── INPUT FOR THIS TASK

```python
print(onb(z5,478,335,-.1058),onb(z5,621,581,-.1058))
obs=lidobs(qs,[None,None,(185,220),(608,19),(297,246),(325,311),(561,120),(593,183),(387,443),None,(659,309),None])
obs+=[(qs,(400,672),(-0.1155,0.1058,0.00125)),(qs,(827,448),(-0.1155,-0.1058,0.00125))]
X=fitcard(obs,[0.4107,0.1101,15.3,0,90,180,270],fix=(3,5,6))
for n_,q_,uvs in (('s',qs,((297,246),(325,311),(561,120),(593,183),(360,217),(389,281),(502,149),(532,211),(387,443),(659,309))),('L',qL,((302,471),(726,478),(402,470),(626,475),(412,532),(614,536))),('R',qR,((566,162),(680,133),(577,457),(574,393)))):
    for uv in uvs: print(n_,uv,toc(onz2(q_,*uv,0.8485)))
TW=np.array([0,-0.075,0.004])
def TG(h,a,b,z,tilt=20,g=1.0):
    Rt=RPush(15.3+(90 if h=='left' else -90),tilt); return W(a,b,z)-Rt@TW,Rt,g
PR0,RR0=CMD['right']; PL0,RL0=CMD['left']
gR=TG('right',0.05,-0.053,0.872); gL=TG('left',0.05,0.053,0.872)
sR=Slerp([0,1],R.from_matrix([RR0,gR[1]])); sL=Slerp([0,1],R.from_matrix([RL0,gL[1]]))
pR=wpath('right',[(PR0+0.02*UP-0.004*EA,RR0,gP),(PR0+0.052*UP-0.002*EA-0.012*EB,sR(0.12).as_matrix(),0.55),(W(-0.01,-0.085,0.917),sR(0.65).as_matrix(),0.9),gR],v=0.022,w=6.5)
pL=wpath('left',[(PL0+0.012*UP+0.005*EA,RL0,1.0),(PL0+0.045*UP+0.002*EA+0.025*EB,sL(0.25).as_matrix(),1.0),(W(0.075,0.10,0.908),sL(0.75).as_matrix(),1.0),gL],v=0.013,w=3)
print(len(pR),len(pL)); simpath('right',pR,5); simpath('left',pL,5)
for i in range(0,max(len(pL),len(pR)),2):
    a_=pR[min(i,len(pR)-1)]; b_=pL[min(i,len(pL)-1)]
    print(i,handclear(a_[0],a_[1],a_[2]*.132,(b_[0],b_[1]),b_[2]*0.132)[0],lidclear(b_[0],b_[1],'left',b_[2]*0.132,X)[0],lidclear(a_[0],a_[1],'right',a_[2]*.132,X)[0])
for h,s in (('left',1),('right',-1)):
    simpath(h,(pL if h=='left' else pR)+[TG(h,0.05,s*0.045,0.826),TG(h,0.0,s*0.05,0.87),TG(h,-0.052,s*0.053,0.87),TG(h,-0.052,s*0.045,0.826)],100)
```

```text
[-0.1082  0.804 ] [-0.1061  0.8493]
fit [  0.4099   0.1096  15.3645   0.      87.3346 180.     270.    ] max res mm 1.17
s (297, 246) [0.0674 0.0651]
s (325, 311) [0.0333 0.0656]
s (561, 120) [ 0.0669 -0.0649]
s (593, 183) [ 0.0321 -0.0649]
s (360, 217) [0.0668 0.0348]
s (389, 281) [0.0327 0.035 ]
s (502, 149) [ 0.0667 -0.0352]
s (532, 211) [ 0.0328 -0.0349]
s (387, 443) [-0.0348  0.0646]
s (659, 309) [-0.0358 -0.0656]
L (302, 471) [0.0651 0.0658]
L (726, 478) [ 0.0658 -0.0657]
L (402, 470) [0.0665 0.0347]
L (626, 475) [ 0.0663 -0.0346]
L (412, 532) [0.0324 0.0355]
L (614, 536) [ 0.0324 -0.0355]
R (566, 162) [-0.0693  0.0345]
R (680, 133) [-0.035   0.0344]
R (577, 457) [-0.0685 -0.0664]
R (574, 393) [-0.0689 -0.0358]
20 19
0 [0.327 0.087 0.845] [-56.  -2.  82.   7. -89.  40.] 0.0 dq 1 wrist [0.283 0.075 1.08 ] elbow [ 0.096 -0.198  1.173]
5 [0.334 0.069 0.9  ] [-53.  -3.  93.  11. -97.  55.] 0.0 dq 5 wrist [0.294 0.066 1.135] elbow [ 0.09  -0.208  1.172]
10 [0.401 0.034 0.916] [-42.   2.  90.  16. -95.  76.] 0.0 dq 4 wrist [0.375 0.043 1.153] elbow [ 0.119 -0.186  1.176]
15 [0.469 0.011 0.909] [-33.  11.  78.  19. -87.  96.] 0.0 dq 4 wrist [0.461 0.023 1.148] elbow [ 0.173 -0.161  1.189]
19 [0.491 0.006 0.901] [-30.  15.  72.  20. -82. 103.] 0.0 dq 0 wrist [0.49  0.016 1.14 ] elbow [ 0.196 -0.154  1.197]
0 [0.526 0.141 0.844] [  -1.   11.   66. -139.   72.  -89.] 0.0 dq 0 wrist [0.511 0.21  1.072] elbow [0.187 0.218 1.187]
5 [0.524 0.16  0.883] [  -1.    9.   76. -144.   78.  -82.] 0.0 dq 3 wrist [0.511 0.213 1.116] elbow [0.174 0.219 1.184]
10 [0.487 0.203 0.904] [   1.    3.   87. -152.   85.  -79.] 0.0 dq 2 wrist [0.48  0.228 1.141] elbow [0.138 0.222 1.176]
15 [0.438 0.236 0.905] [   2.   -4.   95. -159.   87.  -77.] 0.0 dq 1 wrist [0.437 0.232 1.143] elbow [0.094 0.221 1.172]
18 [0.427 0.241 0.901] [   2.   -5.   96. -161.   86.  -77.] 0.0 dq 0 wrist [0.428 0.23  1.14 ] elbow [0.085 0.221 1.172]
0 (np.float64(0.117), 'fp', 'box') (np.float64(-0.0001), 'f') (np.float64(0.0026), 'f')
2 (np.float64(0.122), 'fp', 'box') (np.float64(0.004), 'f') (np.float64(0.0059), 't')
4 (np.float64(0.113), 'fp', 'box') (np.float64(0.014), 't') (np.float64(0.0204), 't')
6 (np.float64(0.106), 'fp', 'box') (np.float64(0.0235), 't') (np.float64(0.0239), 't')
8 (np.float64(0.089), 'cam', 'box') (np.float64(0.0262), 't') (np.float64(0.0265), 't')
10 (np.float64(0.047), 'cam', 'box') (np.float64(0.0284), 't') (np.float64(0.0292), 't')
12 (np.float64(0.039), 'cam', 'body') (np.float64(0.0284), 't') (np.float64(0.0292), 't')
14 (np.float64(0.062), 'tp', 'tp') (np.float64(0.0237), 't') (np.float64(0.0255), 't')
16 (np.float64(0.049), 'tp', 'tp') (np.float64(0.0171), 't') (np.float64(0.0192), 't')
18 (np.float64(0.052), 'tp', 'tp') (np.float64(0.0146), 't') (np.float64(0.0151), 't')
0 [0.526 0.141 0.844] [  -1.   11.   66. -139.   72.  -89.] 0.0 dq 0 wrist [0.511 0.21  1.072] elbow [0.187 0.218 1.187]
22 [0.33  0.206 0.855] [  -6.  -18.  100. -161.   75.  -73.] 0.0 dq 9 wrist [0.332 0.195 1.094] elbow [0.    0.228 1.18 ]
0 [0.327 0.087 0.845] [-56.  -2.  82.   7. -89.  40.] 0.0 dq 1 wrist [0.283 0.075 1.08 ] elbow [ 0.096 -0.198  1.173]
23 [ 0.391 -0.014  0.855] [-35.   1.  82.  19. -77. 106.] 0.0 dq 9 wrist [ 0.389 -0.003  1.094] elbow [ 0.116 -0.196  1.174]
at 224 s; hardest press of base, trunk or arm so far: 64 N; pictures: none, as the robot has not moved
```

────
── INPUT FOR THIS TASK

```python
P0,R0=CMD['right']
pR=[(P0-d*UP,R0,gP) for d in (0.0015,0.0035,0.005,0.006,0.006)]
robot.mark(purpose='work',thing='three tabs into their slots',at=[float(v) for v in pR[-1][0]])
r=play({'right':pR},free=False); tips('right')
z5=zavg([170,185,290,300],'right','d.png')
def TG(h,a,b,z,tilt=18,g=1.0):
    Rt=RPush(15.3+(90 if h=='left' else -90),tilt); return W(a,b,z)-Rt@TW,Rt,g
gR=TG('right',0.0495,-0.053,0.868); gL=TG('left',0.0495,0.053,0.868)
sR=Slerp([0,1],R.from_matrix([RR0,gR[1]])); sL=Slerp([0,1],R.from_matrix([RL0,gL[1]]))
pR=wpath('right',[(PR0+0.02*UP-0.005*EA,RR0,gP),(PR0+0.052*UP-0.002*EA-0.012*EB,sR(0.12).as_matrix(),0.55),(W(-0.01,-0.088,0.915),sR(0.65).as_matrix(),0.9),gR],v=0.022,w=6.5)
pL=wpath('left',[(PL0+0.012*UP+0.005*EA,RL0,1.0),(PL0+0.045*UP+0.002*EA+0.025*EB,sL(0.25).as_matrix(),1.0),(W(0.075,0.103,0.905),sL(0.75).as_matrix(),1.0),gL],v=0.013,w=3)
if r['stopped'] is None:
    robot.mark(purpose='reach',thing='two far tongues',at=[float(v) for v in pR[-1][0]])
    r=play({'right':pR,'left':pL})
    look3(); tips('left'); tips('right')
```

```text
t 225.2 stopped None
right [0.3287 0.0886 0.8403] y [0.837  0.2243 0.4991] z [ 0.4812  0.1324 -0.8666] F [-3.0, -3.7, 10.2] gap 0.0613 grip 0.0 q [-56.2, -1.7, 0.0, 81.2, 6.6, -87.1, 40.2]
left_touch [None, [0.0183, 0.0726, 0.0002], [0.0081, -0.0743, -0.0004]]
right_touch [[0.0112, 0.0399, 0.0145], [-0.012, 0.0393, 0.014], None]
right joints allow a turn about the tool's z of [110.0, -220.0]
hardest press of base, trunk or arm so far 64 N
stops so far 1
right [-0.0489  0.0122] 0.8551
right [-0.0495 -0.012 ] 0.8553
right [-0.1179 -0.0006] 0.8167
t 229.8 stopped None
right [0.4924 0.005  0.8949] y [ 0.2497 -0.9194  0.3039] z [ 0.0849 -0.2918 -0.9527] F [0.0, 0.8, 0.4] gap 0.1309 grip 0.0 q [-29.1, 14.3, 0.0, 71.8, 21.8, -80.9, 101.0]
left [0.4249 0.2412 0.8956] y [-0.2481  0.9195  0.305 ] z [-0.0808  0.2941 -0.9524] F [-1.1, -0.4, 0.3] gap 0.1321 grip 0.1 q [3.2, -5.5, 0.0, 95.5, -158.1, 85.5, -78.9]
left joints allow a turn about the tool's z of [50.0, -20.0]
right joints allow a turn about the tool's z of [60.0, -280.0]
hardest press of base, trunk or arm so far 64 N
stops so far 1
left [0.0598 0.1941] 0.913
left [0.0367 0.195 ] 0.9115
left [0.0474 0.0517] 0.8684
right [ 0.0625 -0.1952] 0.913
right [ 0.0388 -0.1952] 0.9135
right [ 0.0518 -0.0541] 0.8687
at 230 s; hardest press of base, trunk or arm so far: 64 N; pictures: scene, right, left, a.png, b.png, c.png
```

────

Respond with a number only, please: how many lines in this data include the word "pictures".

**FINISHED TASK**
2